Senin, 20 Juni 2016

Agar Tak Jadi Pengantar Tidur



Di luar bulan Puasa, waktu istirahat biasanya dimanfaatkan untuk makan siang. Namun, hal ini tentu tidak bisa dilakukan di bulan Ramadhan. Untuk mengisi waktu istirahat, banyak gedung perkantoran mengadakan acara salat zuhur berjamaah, dilanjutkan dengan ceramah ramadhan. Biasanya, orang berbondong-bondong mendatangi lokasi salat dan ceramah tersebut. Gedung tempat penulis berkantor tak ketinggalan.
Yang menggelikan, banyak orang yang datang ke tempat salat bukan untuk mendengarkan ceramah, melainkan untuk tidur. Mereka merebahkan diri di atas karpet-karpet yang digelar.  Maklumlah di bulan puasa, kita kerap merasa mengantuk lantaran waktu tidur berkurang. Bagaimana tidak?Kita harus bangun lebih pagi untuk sahur. Dan selepas sahur, biasanya kita sulit untuk tidur kembali.
Rupanya, ada penyelenggara yang tidak senang dengan fenomena orang tidur di tempat salat ini. Apalagi jika si penceramah sedang berbicara. Maka cara untuk menyiasati agar orang-orang tidak seenaknya merebahkan diri adalah dengan cara mengurangi jumlah karpet yang digelar. Dengan demikian, ruang untuk menggeletakkan diri menjadi lebih sempit.
Apakah sikap sebagian orang yang tidur di tempat salat ini bisa dibenarkan, apatah lagi seorang penceramah sedang hadir dan memberikan ceramah di situ?Secara moral dan etika, jawabannya memang tidak. Banyak informasi dan inspirasi yang dapat diresapi dari wejangan-wejangan agama yang kita dengar.
 Namun, apakah para penyelenggara salat berjamaah ini berhak memaksa mereka yang hadir untuk duduk tegak seraya mendengarkan ceramah? Seyogianya ini tidak dilakukan. Ceramah adalah bagian dari berdakwah, dan berdakwah tidak boleh dengan paksaan. Yang dapat dilakukan adalah si penceramah harus menyampaikan ceramahnya dengan cara yang menarik sehingga jamaah rela mengorbankan waktu tidurnya dan mendengarkan ceramah hingga selesai. Inilah yang harus berusaha dihadirkan oleh sang penyelenggara acara. Dan inilah yang dialami penulis saat menghadiri salah satu sesi acara kegiatan Ramadhan. Penulis kerap mendengar penonton meledak tawanya saat si penceramah sedang memberikan wejangannya. Suasana menjadi lebih hangat dan ramai.

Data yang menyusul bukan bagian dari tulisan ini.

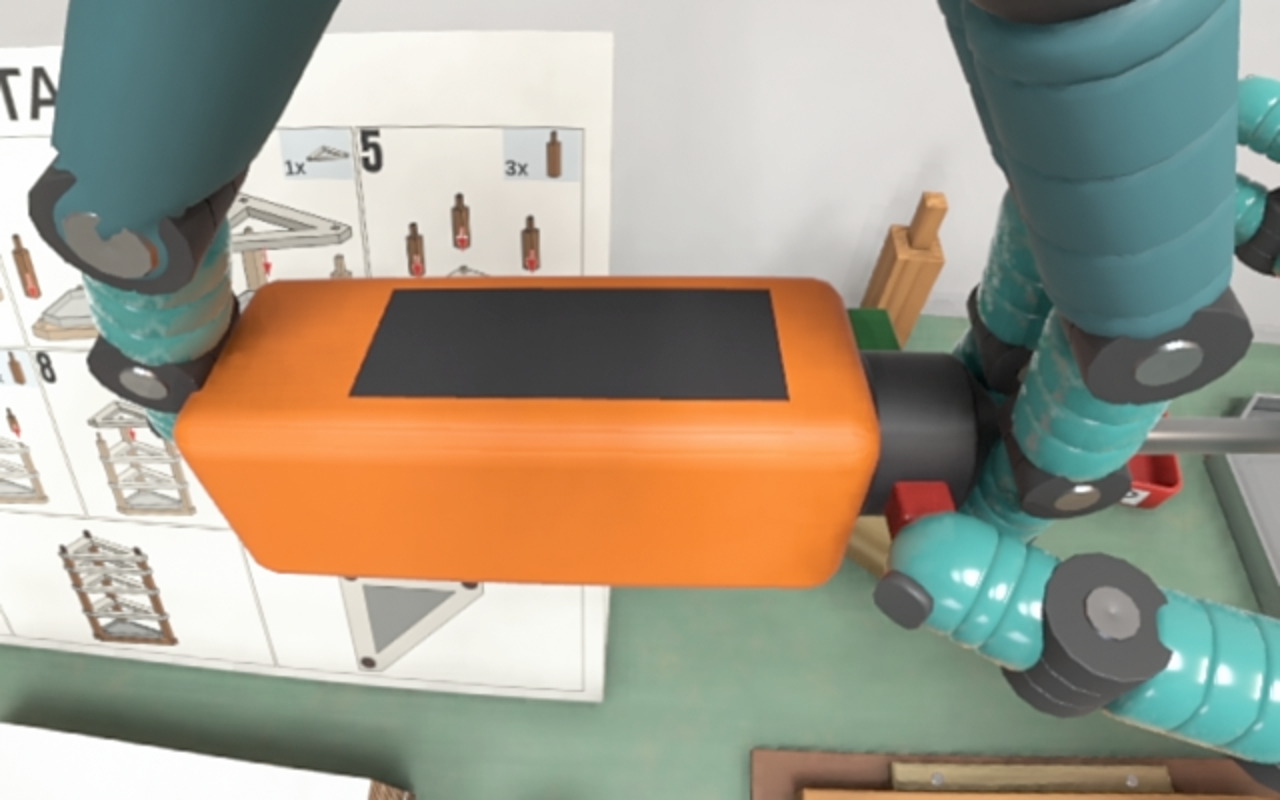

Lantas bagaimana agar ceramah yang disampaikan menjadi menarik sehingga jamaah bersedia untuk tetap terjaga meski rasa kantuk menyergap?Pertama-tama, tentu harus dirumuskan tema dan tujuan ceramah. Tema dalam agama Islam sangat luas, mulai dari akidah, syariat, dan akhlak. Tentu ini harus dipersempit lagi. Apakah akan berbicara tentang iman kepada hari akhir, hubungan dengan non muslim, salat, puasa, haji, dan sebagainya. Setelah tema ditentukan, berikutnya ditentukan tujuan ceramah. Secara umum, tujuan ceramah adalah menginformasikan (sifatnya informatif) dan mengilhami (sifatnya inspiratif). Contoh ceramah yang informatif adalah ceramah tentang pentingnya menjalankan hukum waris dalam Islam. Setelah mendengarkan ceramah ini, audiensi menjadi pahan tentang pentingnya hukum waris serta ancaman bagi orang-orang yang meremehkannya. Tujuan ceramah informatif adalah menyampaikan hal-hal yang baru bagi audiensi atau membuat audiensi yang semula tahu hanya sedikit menjadi tahu lebih banyak. Dalam soal hukum waris, banyak umat Islam yang belum paham tentang pentingnya kewajiban menegakkannya meski boleh jadi mereka sudah tahu secara sekilan tentang perkara ini.   Sedangkan ceramah inspiratif misalnya ceramah yang mengajak orang-orang agar tetap semangat berpuasa mengingat begitu banyaknya manfaat yang bakal diraih./
Setelah tujuan dan tema, berikutnya adalah cara penyampaian, yang terdiri dari unsur-unsur bahasa tubuh dan teknik vokal. Penulis pernah melihat seorang penceramah yang menghampiri dan berjalan mengelilingi penonton saat berceramah. Cara ini, di samping agar lebih dekat dengan penunton, bertujuan agar penonton memusatkan perhatian kepada si pembicara. Cara ini juga membuat penonton lebih siaga. Siapa tahun si penceramah mengajak mereka berdialog secara lebih personal. Sedangkan teknik vokal terdiri dari nada suara, kecepatan berbicara, dan jeda. Nada suara saat menggambarkan kemarahan tentu berbeda dengan saat membayangkan kengerian siksa neraka. Juga berbeda saat mengajak kita untuk selalu optimistis akan ampunan Tuhan.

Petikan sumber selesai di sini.